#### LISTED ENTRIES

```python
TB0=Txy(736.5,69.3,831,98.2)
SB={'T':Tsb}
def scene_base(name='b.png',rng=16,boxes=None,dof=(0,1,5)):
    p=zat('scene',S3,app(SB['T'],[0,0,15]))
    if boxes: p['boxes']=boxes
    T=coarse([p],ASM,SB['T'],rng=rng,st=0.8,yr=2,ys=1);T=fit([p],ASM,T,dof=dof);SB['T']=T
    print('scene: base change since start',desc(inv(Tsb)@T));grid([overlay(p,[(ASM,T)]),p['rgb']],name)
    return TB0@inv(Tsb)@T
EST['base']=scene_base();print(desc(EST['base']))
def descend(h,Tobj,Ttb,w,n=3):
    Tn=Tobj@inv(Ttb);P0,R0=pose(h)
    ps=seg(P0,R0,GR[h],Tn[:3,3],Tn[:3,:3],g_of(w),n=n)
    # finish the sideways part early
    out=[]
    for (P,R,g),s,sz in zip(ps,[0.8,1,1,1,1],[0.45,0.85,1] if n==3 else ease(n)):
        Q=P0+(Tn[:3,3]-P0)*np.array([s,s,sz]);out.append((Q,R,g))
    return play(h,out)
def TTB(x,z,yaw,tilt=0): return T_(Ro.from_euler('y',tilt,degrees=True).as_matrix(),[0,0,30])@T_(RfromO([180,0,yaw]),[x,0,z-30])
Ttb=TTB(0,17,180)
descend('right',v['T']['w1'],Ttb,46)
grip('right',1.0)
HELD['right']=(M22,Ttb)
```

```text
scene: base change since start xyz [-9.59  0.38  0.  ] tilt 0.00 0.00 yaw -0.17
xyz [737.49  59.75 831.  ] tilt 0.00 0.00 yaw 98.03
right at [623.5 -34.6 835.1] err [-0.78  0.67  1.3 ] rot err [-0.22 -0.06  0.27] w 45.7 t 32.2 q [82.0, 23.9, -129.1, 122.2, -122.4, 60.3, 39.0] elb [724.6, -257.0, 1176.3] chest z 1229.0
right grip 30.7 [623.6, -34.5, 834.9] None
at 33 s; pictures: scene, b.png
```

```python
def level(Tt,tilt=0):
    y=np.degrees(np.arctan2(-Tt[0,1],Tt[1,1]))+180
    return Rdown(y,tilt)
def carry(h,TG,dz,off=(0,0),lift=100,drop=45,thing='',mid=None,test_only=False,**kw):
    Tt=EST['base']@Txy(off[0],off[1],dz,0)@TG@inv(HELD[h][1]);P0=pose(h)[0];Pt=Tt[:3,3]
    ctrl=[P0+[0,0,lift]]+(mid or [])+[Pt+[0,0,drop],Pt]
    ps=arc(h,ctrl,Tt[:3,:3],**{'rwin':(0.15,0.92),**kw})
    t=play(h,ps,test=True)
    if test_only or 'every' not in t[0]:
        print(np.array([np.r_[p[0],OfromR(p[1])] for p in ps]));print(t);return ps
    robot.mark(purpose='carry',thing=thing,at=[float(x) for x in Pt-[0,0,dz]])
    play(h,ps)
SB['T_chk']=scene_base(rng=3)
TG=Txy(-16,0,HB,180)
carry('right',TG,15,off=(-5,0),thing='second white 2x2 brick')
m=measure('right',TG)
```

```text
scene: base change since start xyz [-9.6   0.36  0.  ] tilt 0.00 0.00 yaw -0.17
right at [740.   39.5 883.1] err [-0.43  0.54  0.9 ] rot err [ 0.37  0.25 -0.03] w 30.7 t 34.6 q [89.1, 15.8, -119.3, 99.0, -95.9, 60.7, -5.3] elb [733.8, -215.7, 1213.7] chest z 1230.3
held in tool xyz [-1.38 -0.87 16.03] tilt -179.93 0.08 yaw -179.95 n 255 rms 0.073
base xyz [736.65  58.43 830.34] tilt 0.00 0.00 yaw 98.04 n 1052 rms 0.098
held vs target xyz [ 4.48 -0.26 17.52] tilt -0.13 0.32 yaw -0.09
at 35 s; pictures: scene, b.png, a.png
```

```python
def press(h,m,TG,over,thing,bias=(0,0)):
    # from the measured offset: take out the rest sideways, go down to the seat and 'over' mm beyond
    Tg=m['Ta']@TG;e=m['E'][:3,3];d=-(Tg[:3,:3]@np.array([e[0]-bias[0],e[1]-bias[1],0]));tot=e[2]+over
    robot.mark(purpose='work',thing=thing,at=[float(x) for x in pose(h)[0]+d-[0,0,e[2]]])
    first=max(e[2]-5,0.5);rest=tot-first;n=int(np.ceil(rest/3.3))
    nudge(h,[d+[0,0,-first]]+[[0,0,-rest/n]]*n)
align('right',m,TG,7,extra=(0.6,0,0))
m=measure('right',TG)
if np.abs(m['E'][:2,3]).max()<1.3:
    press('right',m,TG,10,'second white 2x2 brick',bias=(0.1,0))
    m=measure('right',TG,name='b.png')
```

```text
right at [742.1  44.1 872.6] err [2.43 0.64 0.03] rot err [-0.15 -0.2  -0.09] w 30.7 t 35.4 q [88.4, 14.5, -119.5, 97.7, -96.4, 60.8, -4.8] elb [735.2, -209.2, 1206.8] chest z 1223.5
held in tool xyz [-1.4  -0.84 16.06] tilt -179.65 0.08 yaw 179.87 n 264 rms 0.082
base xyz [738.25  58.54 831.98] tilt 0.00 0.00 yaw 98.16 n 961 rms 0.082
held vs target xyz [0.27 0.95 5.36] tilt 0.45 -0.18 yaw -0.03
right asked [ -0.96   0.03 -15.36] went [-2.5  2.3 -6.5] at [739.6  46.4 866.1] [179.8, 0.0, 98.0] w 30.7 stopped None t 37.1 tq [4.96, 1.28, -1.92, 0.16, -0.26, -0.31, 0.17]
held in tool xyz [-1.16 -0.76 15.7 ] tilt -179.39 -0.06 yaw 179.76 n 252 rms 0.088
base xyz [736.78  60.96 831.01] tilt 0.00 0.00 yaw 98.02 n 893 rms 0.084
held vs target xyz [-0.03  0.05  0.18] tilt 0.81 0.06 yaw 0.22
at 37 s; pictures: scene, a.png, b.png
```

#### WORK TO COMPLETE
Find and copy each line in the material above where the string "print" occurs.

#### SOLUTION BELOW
    print('scene: base change since start',desc(inv(Tsb)@T));grid([overlay(p,[(ASM,T)]),p['rgb']],name)
EST['base']=scene_base();print(desc(EST['base']))
        print(np.array([np.r_[p[0],OfromR(p[1])] for p in ps]));print(t);return ps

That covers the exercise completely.